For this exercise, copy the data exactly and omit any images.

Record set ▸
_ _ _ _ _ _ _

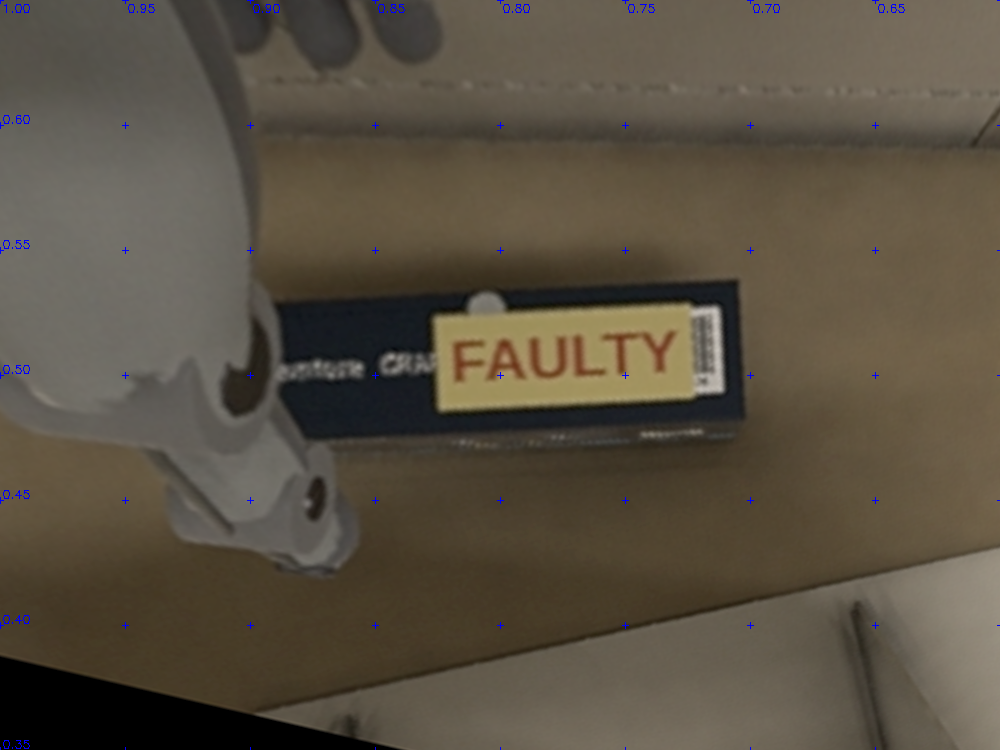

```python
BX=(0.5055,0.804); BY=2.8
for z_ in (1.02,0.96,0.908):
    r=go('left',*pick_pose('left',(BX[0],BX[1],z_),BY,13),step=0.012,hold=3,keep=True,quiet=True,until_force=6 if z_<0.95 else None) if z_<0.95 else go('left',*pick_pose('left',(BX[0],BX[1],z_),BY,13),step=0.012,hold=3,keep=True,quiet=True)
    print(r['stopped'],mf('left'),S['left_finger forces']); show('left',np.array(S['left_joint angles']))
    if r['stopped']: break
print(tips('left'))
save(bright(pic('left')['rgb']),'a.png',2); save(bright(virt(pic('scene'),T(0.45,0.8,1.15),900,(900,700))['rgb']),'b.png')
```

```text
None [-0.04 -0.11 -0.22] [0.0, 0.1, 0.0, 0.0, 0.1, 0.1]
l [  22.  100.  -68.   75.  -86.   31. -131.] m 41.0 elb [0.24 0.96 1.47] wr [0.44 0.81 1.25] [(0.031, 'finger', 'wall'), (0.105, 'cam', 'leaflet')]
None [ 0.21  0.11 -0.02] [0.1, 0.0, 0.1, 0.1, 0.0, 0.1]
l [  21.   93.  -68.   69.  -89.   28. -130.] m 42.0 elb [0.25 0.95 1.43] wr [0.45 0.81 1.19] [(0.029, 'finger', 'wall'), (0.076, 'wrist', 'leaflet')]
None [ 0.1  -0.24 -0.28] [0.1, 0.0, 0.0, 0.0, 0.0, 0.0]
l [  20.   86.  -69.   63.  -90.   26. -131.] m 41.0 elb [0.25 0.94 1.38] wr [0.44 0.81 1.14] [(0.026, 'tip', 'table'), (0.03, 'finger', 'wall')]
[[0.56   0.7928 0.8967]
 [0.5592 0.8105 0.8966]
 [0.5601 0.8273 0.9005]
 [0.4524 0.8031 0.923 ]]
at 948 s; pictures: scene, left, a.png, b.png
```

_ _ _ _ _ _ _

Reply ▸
```python
BX=(0.5055,0.804); BY=2.8
for z_ in (1.02,0.96,0.908):
    r=go('left',*pick_pose('left',(BX[0],BX[1],z_),BY,13),step=0.012,hold=3,keep=True,quiet=True,until_force=6 if z_<0.95 else None) if z_<0.95 else go('left',*pick_pose('left',(BX[0],BX[1],z_),BY,13),step=0.012,hold=3,keep=True,quiet=True)
    print(r['stopped'],mf('left'),S['left_finger forces']); show('left',np.array(S['left_joint angles']))
    if r['stopped']: break
print(tips('left'))
save(bright(pic('left')['rgb']),'a.png',2); save(bright(virt(pic('scene'),T(0.45,0.8,1.15),900,(900,700))['rgb']),'b.png')
```

```text
None [-0.04 -0.11 -0.22] [0.0, 0.1, 0.0, 0.0, 0.1, 0.1]
l [  22.  100.  -68.   75.  -86.   31. -131.] m 41.0 elb [0.24 0.96 1.47] wr [0.44 0.81 1.25] [(0.031, 'finger', 'wall'), (0.105, 'cam', 'leaflet')]
None [ 0.21  0.11 -0.02] [0.1, 0.0, 0.1, 0.1, 0.0, 0.1]
l [  21.   93.  -68.   69.  -89.   28. -130.] m 42.0 elb [0.25 0.95 1.43] wr [0.45 0.81 1.19] [(0.029, 'finger', 'wall'), (0.076, 'wrist', 'leaflet')]
None [ 0.1  -0.24 -0.28] [0.1, 0.0, 0.0, 0.0, 0.0, 0.0]
l [  20.   86.  -69.   63.  -90.   26. -131.] m 41.0 elb [0.25 0.94 1.38] wr [0.44 0.81 1.14] [(0.026, 'tip', 'table'), (0.03, 'finger', 'wall')]
[[0.56   0.7928 0.8967]
 [0.5592 0.8105 0.8966]
 [0.5601 0.8273 0.9005]
 [0.4524 0.8031 0.923 ]]
at 948 s; pictures: scene, left, a.png, b.png
```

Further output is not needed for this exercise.